Machine Learning for Biodiversity Monitoring: Success Stories and Lessons Learned
Keywords:
Biodiversity Monitoring, Machine Learning, Citizen Science, Species Identification, ConservationAbstract
Biodiversity conservation depends on accurate, timely, and comprehensive data on species distributions, populations, and ecological interactions. Citizen science has emerged as a powerful tool for biodiversity monitoring, mobilizing millions of volunteers to collect observations across spatial and temporal scales that would be impossible for professional scientists alone. The integration of machine learning into biodiversity citizen science has accelerated dramatically over the past decade, with applications spanning species identification, population estimation, habitat modeling, and early warning systems for invasive species.
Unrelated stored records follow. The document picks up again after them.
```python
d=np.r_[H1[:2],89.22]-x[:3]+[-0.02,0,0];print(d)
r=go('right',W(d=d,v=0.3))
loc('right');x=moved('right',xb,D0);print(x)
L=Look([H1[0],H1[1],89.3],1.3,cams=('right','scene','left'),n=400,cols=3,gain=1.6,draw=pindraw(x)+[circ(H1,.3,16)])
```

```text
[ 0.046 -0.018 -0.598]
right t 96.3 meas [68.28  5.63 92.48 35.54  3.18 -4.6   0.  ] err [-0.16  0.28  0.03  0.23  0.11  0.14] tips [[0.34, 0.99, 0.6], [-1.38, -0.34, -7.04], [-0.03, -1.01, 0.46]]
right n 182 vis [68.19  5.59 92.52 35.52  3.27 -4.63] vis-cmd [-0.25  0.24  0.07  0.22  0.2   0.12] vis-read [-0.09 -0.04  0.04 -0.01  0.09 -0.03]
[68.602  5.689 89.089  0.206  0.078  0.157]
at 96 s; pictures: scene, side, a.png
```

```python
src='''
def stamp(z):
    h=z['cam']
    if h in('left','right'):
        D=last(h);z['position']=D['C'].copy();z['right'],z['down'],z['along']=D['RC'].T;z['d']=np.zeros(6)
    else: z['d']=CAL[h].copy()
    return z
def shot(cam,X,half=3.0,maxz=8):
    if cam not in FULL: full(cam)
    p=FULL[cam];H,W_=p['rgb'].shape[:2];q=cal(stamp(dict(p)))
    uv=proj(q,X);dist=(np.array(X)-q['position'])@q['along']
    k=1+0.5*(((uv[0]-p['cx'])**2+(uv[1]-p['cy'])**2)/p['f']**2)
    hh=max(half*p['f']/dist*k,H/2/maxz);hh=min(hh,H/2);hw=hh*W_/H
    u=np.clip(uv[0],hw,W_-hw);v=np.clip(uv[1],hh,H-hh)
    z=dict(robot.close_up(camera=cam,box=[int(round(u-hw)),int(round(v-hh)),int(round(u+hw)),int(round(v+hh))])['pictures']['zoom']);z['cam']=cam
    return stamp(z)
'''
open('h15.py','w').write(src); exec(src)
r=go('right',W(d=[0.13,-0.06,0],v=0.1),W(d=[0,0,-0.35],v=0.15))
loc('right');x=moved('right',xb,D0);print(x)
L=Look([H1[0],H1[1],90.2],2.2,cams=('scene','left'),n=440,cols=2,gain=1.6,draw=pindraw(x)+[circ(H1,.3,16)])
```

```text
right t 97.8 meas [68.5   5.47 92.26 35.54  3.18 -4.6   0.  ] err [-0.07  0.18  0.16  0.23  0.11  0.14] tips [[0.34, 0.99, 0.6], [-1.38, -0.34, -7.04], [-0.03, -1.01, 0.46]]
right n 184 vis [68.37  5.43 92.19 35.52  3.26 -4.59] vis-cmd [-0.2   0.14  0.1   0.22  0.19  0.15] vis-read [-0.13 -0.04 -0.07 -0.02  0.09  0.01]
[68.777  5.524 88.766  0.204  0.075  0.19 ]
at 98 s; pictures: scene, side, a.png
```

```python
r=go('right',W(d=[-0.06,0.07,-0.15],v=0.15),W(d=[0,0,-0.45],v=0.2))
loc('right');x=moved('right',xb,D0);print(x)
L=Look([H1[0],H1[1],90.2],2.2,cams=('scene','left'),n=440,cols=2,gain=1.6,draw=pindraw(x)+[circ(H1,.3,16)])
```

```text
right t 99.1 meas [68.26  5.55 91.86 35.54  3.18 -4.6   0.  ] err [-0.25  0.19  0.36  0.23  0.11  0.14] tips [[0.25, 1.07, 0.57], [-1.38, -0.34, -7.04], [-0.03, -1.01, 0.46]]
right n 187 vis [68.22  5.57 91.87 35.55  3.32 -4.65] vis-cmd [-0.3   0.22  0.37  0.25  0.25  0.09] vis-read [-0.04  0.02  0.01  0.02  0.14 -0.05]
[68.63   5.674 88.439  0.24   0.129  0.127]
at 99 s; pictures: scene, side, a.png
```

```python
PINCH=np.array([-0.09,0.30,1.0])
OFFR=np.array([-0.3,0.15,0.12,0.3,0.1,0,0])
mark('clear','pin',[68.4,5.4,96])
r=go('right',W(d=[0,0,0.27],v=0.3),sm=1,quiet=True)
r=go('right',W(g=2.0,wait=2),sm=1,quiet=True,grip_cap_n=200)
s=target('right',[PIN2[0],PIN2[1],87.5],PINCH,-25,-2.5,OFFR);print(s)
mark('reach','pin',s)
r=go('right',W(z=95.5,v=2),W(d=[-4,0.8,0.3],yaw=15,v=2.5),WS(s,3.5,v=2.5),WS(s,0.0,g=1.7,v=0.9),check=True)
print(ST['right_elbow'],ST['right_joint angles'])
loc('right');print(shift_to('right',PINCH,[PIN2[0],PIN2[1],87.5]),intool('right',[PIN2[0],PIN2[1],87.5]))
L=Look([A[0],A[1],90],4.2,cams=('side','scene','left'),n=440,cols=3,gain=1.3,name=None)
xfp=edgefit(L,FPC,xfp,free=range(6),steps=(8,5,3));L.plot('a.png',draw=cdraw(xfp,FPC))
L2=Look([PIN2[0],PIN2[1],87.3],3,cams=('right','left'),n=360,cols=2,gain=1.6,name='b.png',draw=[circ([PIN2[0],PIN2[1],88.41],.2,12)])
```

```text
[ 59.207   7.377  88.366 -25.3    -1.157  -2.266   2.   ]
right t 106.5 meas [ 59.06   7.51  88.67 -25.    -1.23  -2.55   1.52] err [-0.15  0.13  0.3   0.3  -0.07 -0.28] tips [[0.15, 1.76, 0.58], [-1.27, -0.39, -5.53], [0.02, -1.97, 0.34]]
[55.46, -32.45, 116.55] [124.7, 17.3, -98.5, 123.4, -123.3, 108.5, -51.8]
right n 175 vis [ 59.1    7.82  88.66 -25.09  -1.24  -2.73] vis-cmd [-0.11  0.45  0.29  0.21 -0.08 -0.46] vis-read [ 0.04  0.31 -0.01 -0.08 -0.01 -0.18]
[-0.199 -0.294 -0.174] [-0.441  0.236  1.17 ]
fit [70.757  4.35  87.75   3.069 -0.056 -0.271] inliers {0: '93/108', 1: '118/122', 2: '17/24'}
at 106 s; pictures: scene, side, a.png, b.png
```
This review synthesizes the current state of ML-enhanced biodiversity monitoring, examining successful projects that have leveraged computer vision, acoustic analysis, and multimodal learning to advance conservation science. We identify key success factors, including robust training data, transparent validation protocols, and effective volunteer engagement strategies. We also analyze lessons learned from challenges such as algorithmic bias, data quality concerns, and the limitations of automation for rare and cryptic species. Our findings indicate that while ML has significantly enhanced the efficiency and scope of biodiversity monitoring, its most effective applications are those that maintain human oversight for quality assurance and complex identification tasks. We conclude by proposing best practices for integrating ML into biodiversity citizen science and identifying priority areas for future research and development.